Mereka mulai di dalam kamp Jenin sebagai tempat di mana anak-anak dan pemuda dapat berpartisipasi dalam kegiatan budaya tetapi telah diblokir oleh tentara Israel dari berada di sana.
Jadi, “Kami membawa teater ke anak-anak,” kata Shatha Jarrar, salah satu dari tiga koordinator kegiatan.
Anak-anak didorong untuk sekeras mungkin, untuk berteriak keluar ketakutan dan kemarahan yang mereka simpan di dalam setelah kekerasan yang mereka alami.
Sebuah permainan yang melibatkan bola kecil yang seimbang di atas sendok adalah berikutnya, membuat anak-anak tertawa lagi dan ibu-ibu yang menonton tersenyum, senang melihat anak-anak mereka bahagia.
Duduk di sampingnya adalah Um Muhammed yang tersenyum, 67 tahun, yang telah membawa beberapa anak untuk bergabung dengan kegiatan tersebut.
Mereka bukan anak-anaknya, meskipun begitu, karena dia telah menawarkan tempat perlindungan di rumahnya kepada sebuah keluarga tujuh orang yang baru-baru ini terusir dari Jenin.
Shatha dengan anak-anak yang dia bimbing sebagai bagian dari program Teater Kebebasan [Al Jazeera]

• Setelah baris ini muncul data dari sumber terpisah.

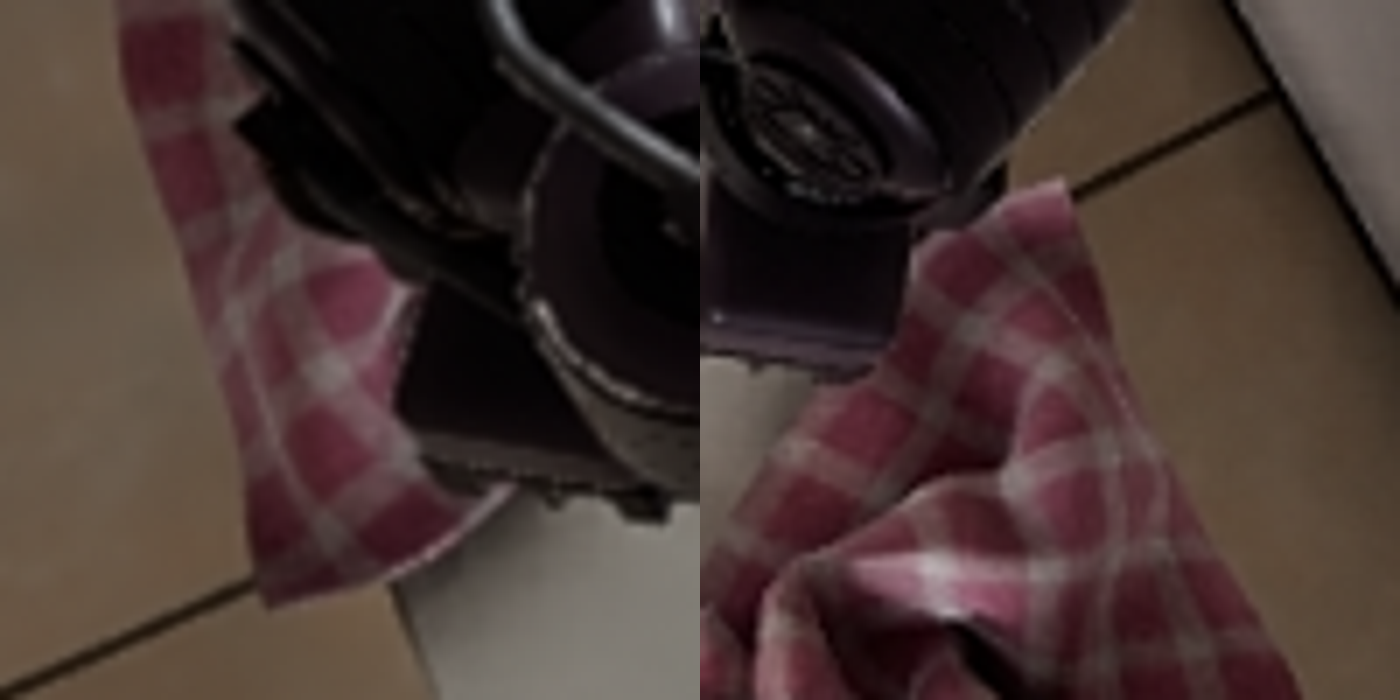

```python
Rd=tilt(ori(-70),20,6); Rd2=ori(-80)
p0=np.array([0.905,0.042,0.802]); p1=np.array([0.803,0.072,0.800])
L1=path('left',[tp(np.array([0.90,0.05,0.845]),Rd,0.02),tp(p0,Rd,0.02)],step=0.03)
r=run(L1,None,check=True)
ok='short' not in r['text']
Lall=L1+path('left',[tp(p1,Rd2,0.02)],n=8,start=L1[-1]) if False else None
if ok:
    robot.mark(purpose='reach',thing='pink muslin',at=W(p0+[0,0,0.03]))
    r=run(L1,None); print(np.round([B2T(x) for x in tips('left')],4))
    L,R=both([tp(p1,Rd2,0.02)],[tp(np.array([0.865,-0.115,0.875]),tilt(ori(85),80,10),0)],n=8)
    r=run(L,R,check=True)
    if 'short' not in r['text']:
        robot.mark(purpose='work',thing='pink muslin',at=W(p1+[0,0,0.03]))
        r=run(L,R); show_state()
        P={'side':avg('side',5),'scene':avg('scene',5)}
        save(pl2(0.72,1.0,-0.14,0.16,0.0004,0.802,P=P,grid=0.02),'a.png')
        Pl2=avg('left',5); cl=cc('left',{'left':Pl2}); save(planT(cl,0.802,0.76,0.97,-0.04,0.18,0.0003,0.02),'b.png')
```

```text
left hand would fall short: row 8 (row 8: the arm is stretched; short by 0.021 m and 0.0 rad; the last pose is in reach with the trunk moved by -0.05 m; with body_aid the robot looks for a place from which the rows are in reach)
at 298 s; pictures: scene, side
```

Um Muhammed terusir pada tahun 2002, selama Intifada kedua, rumahnya di kamp pengungsi Jenin dihancurkan oleh pasukan Israel ketika ketiga anaknya masih kecil.

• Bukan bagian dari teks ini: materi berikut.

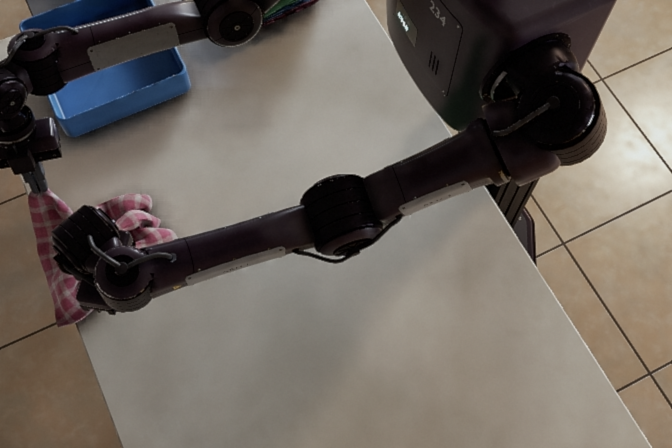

Mereka lebih tua sekarang, katanya, matanya melirik ke sekeliling saat dia mengingat trauma pengusiran. Mereka memiliki anak sendiri, dan dia adalah seorang nenek.

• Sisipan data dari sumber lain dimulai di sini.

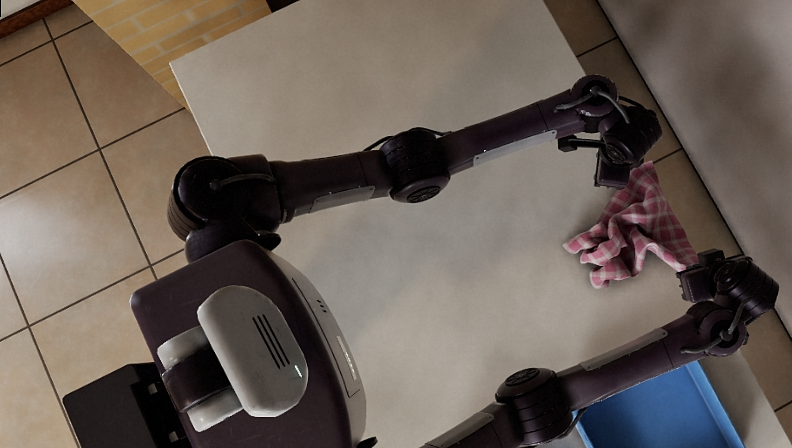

Um Muhammed terlalu mengetahui ketakutan dari tank-tank Israel yang bergulir dan ledakan yang bergema. Itulah mengapa, sekarang, dia bersikeras membantu orang-orang yang mengalami hal yang sama.
Shatha, 26 tahun, dan dua rekan penyelenggaranya mulai menyimpan peralatan mereka, menyimpannya di dalam ransel. Kegiatan selesai untuk hari ini.
Shatha menjadi menyadari Teater Kebebasan ketika dia menghadiri program di sana sebagai seorang anak dan kemudian memutuskan untuk mendedikasikan waktunya untuk warisan teater tersebut.
“Teater adalah dunia yang berbeda dan cara hidup. Pekerjaan saya dengan anak-anak adalah bagian dari dunia ini. Anak-anak adalah hari esok kita,” katanya.
Dekat dengannya adalah seorang ibu – yang lebih memilih untuk menyembunyikan namanya – yang sedang menonton anak-anaknya.
Dua pria melihat kamp Nur Shams, kebanyakan dari penduduknya telah terpaksa diungsikan [Al Jazeera]
Dirinya, suaminya, dan dua anaknya hidup melalui pemandangan distopia dari drone quadcopter Israel yang meraung memerintahkan evakuasi. Kemudian datanglah helikopter Apache melayang di langit, serangan drone, dan armada kendaraan lapis baja yang menyerbu, ditemani oleh tentara Israel yang bersenjata berat.
Matanya melebar dan ucapannya cepat, kenangan segar ketika dia bercerita.
Akhirnya, ketika mereka pergi, mereka harus berdiri sementara tentara Israel memindai wajah mereka dan menangkap beberapa pria yang mencoba pergi.
Saat mereka pertama kali pergi, dia masih berharap bahwa mereka akan diizinkan kembali dalam beberapa hari.
Tapi kenyataan pengusiran mereka mulai perlahan meresap.